U.S. Stock Market Rally Faces Test from Fed Chairman’s Testimony and Jobs Report
The four-month-long rally in the U.S. stock market, driven in part by investor expectations for interest rate cuts in 2024, is set to face challenges this week. The first is Federal Reserve Chairman Jerome Powell’s semiannual testimony to Congress on Wednesday and Thursday, followed by Friday’s official jobs report for February.
Analysts and investors believe that the nonfarm payrolls data has the potential to have a greater impact on the markets. If job gains come in higher than the consensus expectation of 190,000, it could signal a risk of continued inflation, which could impact market movements.
John Luke Tyner, a portfolio manager at Aptus Capital Advisors, argues that there is a resurgence of employment and wage growth in Middle America, contradicting the headlines about technology-related layoffs. He states, “Inflation has bottomed out, but is still above the Fed’s objective and it seems like more labor-market weakness is going to be needed.”
Recent data supports Tyner’s argument. The release of January nonfarm payrolls showed 353,000 jobs created and a significant rise in average hourly earnings. Additionally, inflation data for January exceeded expectations, and the Fed’s preferred inflation measure indicated the fastest pace of underlying price gains in almost a year. Personal income also grew at a monthly rate of 1% in January.
These developments have caused traders to lower their expectations for rate cuts by the end of the year. However, the stock market has still experienced positive growth, with the Dow Jones Industrial Average and S&P 500 having their best start to a year since 2019.
As Powell prepares for his testimony, analysts predict that he will emphasize the need for greater confidence in falling inflation before considering rate cuts. He is expected to avoid making any statements that could disrupt the markets or rate expectations.
Some believe that Powell’s testimony could have two non-base-case outcomes: either pushing back on rate cut expectations or hinting at the need for maintenance rate cuts due to softer inflation and economic readings going forward.
The reactions in the rates market, specifically in fed-funds futures and Secured Overnight Financing Rate futures, will likely impact longer-term Treasurys and risk assets.
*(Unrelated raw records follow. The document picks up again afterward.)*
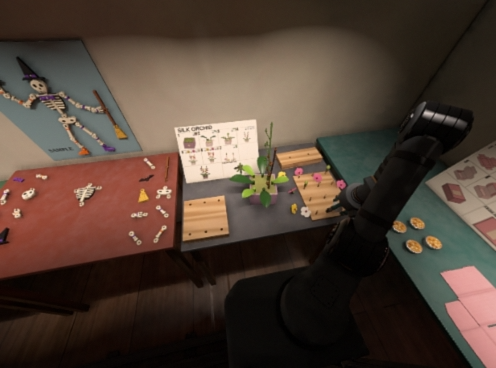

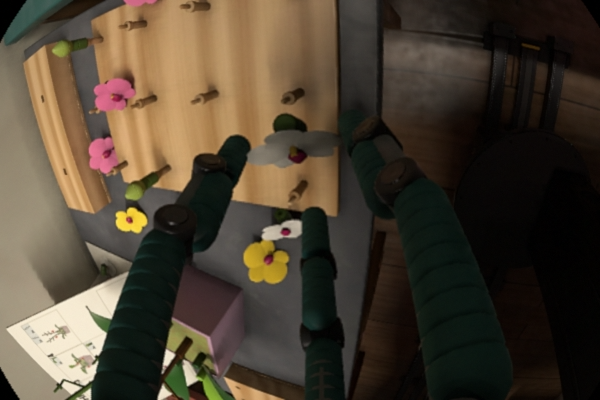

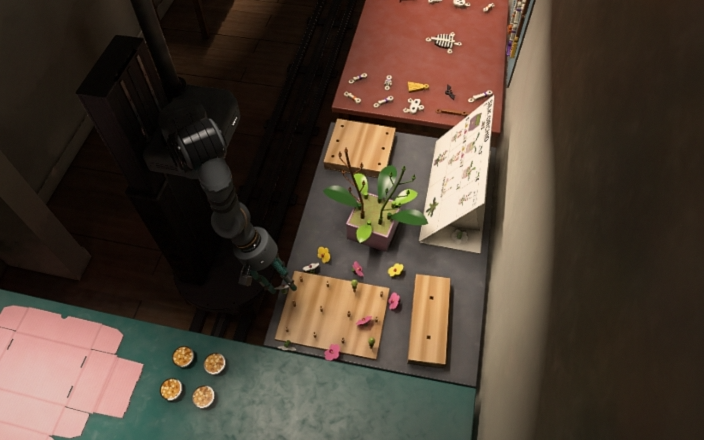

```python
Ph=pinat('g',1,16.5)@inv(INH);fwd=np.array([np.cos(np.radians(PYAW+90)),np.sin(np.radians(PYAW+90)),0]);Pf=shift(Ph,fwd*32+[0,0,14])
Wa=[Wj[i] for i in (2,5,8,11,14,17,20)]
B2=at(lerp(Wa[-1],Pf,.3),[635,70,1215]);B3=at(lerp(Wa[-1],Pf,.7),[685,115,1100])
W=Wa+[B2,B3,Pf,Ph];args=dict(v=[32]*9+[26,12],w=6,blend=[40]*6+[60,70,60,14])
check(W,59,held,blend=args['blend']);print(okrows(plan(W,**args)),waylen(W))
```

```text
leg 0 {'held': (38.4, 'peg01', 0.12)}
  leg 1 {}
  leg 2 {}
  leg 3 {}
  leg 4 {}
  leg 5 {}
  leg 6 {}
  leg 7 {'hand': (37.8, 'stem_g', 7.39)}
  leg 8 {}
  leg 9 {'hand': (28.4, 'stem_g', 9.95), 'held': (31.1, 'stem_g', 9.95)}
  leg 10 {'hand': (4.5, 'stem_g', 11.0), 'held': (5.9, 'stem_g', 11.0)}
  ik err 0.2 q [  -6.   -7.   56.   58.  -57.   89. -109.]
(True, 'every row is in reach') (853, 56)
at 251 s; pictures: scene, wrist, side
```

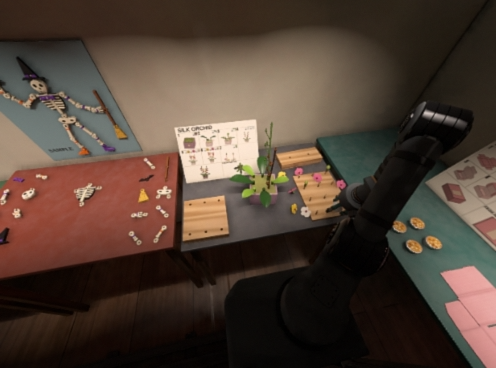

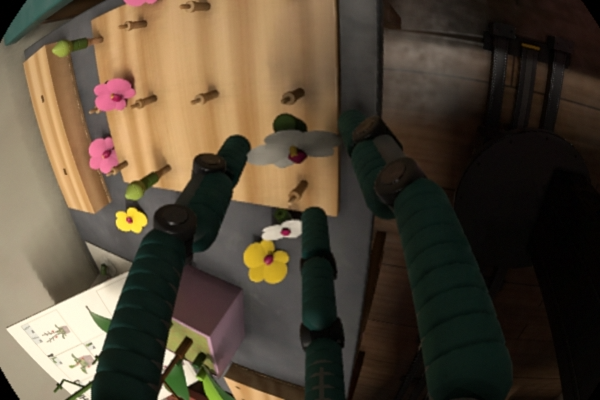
Analysts question whether the markets are overestimating the Fed’s ability to start cutting rates by June, given the ongoing inflation concerns.
Analysts are particularly concerned about supercore inflation, which measures core services excluding housing. This measure suggests that the services side of the U.S. economy is thriving.
This week, major U.S. data releases include factory orders, ISM service sector activity figures, ADP’s private-sector employment report, wholesale inventories and job openings, the Fed’s Beige Book report, and weekly initial jobless benefit claims.
Investors will closely watch Powell’s testimony and the jobs report to gauge the future trajectory of the U.S. stock market and the potential impact on interest rate cuts.
Analyst comment
Neutral news. The U.S. stock market rally faces challenges this week from Fed Chairman Powell’s testimony and the jobs report. If job gains exceed expectations, it could signal continued inflation, impacting market movements. Analysts predict Powell will emphasize falling inflation before considering rate cuts. Reaction in rates and risk assets will be influenced. Concerns about supercore inflation and ongoing inflation concerns persist. Investors are closely watching these events to determine the market’s future trajectory and potential impact on interest rate cuts.